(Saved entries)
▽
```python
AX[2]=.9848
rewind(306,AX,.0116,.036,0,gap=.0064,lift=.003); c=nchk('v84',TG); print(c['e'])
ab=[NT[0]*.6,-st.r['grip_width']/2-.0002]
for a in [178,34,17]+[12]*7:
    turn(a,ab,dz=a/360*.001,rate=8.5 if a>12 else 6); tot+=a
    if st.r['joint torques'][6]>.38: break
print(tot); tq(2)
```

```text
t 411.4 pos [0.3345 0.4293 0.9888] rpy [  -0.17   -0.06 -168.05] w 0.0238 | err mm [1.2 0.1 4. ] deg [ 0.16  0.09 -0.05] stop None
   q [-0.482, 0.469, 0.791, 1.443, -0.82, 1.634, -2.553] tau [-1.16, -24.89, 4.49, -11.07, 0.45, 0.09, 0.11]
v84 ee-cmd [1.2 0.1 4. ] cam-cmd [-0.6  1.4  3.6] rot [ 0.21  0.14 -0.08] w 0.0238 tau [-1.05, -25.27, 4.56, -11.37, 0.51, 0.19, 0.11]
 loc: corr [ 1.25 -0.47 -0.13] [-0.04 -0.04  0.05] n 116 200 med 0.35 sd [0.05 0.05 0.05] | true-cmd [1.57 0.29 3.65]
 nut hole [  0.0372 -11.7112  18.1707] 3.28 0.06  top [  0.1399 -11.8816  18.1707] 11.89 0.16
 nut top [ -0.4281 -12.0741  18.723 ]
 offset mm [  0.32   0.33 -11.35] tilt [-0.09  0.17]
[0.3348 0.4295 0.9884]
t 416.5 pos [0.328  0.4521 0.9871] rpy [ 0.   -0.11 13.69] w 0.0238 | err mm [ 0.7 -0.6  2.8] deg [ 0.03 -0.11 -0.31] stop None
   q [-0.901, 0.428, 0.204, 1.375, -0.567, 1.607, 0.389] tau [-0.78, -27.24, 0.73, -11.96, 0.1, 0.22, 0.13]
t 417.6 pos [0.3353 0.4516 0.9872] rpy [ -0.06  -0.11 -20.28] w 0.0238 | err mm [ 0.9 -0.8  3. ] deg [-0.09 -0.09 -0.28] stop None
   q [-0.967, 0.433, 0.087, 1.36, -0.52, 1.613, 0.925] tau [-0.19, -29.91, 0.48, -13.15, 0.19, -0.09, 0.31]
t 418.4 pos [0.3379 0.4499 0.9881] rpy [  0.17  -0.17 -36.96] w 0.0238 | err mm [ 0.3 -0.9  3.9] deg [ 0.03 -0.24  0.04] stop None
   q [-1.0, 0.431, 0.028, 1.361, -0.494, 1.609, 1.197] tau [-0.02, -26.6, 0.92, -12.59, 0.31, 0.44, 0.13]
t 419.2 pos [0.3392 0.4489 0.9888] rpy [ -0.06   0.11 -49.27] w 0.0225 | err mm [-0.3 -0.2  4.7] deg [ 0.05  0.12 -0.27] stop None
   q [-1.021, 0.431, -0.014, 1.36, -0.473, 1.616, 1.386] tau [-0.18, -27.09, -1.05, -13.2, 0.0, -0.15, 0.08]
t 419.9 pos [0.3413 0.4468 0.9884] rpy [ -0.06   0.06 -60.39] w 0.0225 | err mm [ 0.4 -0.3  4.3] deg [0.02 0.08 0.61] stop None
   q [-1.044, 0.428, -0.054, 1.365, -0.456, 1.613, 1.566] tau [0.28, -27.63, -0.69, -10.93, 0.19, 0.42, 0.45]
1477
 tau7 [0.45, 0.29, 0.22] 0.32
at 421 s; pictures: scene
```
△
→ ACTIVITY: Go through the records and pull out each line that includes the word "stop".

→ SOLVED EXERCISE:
t 411.4 pos [0.3345 0.4293 0.9888] rpy [  -0.17   -0.06 -168.05] w 0.0238 | err mm [1.2 0.1 4. ] deg [ 0.16  0.09 -0.05] stop None
t 416.5 pos [0.328  0.4521 0.9871] rpy [ 0.   -0.11 13.69] w 0.0238 | err mm [ 0.7 -0.6  2.8] deg [ 0.03 -0.11 -0.31] stop None
t 417.6 pos [0.3353 0.4516 0.9872] rpy [ -0.06  -0.11 -20.28] w 0.0238 | err mm [ 0.9 -0.8  3. ] deg [-0.09 -0.09 -0.28] stop None
t 418.4 pos [0.3379 0.4499 0.9881] rpy [  0.17  -0.17 -36.96] w 0.0238 | err mm [ 0.3 -0.9  3.9] deg [ 0.03 -0.24  0.04] stop None
t 419.2 pos [0.3392 0.4489 0.9888] rpy [ -0.06   0.11 -49.27] w 0.0225 | err mm [-0.3 -0.2  4.7] deg [ 0.05  0.12 -0.27] stop None
t 419.9 pos [0.3413 0.4468 0.9884] rpy [ -0.06   0.06 -60.39] w 0.0225 | err mm [ 0.4 -0.3  4.3] deg [0.02 0.08 0.61] stop None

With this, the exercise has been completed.